Carex agastachys

Scientific classification
- Kingdom: Plantae
- Clade: Tracheophytes
- Clade: Angiosperms
- Clade: Monocots
- Clade: Commelinids
- Order: Poales
- Family: Cyperaceae
- Genus: Carex
- Species: C. agastachys
- Binomial name: Carex agastachys L.f.
- Synonyms: Carex mutabilis Willd. Carex maxima var. angustifolia Albov Carex pendula var. angustifolia (Albov) Kük. Carex pendula subsp. agastachys (L.f.) Ljungstrand

= Carex agastachys =

- Genus: Carex
- Species: agastachys
- Authority: L.f.
- Synonyms: Carex mutabilis Willd. Carex maxima var. angustifolia Albov Carex pendula var. angustifolia (Albov) Kük. Carex pendula subsp. agastachys (L.f.) Ljungstrand

Species of sedge in the family Cyperaceae

Carex agastachys is a species of perennial sedge in the family Cyperaceae. It is native to Europe and extends eastward through the Caucasus and Anatolia to northern Iran.

The species was historically treated as part of a broad concept of Carex pendula, but morphological and molecular studies have demonstrated that C. agastachys and C. pendula are distinct species.

== Description ==
Carex agastachys is a tufted, perennial sedge. Its stems are 50 to 90 cm tall and 2 to 7 mm wide, with the upper part densely rough-textured (scabrid). The leaf blades are 9 to 16 mm wide. The ligules are 10 to 27 mm long and acute, and are characteristically reddish-purple, particularly on the lower and middle leaves.

The inflorescence consists of an erect terminal male spike and several lateral female or shortly androgynous spikes. The male spike is 58 to 105 mm long and 3 to 5 mm wide. The lateral spikes are cylindrical and generally 75 to 110 mm long. They are usually erect, although the lowest spike may spread slightly.

The utricles are approximately 2.0 to 3.3 mm long and 0.8 to 1.4 mm wide, and have a bifid beak. The achenes are 1.4 to 1.9 mm long and are characteristically obovate, with their greatest width toward the upper part of the achene.

Several characters distinguish C. agastachys from the closely related C. pendula. In C. agastachys, the achenes are obovate, the ligules of the lower and middle leaves are conspicuously reddish-purple, and the peduncle of the lowermost spike is generally conspicuously scabrid. In C. pendula, the achenes are more elliptic, the ligules are generally whitish, and the corresponding spike peduncle is usually smooth or only sparsely scabrid.

== Taxonomy ==
The species was first described by the Swedish botanist Carl Linnaeus the Younger in 1782 in Supplementum Plantarum. The type locality was given as Germany, with the original indication Habitat in Germania.

The name has historically been treated in several different ways. It was regarded as a synonym or infraspecific taxon of Carex pendula by some taxonomic authorities. In 2018, an integrative revision of Carex section Rhynchocystis recognized C. agastachys and C. pendula as separate species based on morphological and molecular evidence. The name Carex pendula subsp. agastachys is consequently treated as a synonym of C. agastachys by Plants of the World Online.

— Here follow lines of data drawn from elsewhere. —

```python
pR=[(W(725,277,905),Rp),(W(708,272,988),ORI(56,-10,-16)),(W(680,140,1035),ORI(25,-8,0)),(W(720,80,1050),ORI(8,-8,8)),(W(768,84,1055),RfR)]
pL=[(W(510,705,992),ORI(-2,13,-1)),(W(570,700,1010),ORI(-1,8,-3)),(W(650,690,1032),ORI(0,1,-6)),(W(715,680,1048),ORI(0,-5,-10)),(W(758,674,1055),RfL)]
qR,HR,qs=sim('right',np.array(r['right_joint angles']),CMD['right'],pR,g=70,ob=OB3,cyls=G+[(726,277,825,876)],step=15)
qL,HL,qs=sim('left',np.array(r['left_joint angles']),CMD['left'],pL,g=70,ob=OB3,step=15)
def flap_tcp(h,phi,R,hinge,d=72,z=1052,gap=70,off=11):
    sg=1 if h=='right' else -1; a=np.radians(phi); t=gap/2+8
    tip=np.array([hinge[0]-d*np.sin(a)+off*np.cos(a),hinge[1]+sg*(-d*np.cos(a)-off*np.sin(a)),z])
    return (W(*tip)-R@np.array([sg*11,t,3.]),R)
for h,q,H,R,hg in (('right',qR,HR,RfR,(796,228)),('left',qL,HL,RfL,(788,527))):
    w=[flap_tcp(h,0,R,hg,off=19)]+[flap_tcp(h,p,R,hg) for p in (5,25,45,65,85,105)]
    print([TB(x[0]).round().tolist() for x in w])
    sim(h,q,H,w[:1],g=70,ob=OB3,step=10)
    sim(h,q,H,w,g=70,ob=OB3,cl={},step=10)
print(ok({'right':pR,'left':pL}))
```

There are several heterotypic synonyms:

Carex mutabilis Willd.

Carex maxima var. angustifolia Albov

Carex pendula var. angustifolia (Albov) Kük.

== Distribution ==
Carex agastachys is native to a broad region extending from central and southeastern Europe eastwards to northern Iran. Its distribution includes Germany, Austria, Belgium, Poland, Czech Republic, Slovakia, Hungary, Romania, Bulgaria, Albania, Greece, Turkey, Ukraine, Crimea, the North Caucasus, Transcaucasia and northern Iran.

The species is particularly associated with central and southeastern Europe and has a largely eastern distribution relative to C. pendula, which has a more western, Atlantic and sub-Mediterranean range. The two species meet in parts of central and southeastern Europe.

Plants of the World Online also records C. agastachys as introduced in parts of the United States, including Oregon, Virginia and Washington. Its presence is considered doubtful in Afghanistan and France.

== Habitat and ecology ==
Carex agastachys is a temperate perennial associated with moist habitats, particularly riparian vegetation and wet woodland habitats. It may occur alongside streams and in other permanently or seasonally moist sites.

In areas where its range overlaps with that of C. pendula, the two species can occur together. Morphological intermediates and apparently hybrid individuals have been reported from such contact zones.

== Conservation ==
The species has a broad geographic range and is recorded as native in numerous European and western Asian countries. In Bavaria, Germany, it is currently classified as native and not threatened under the 2024 Bavarian Red List.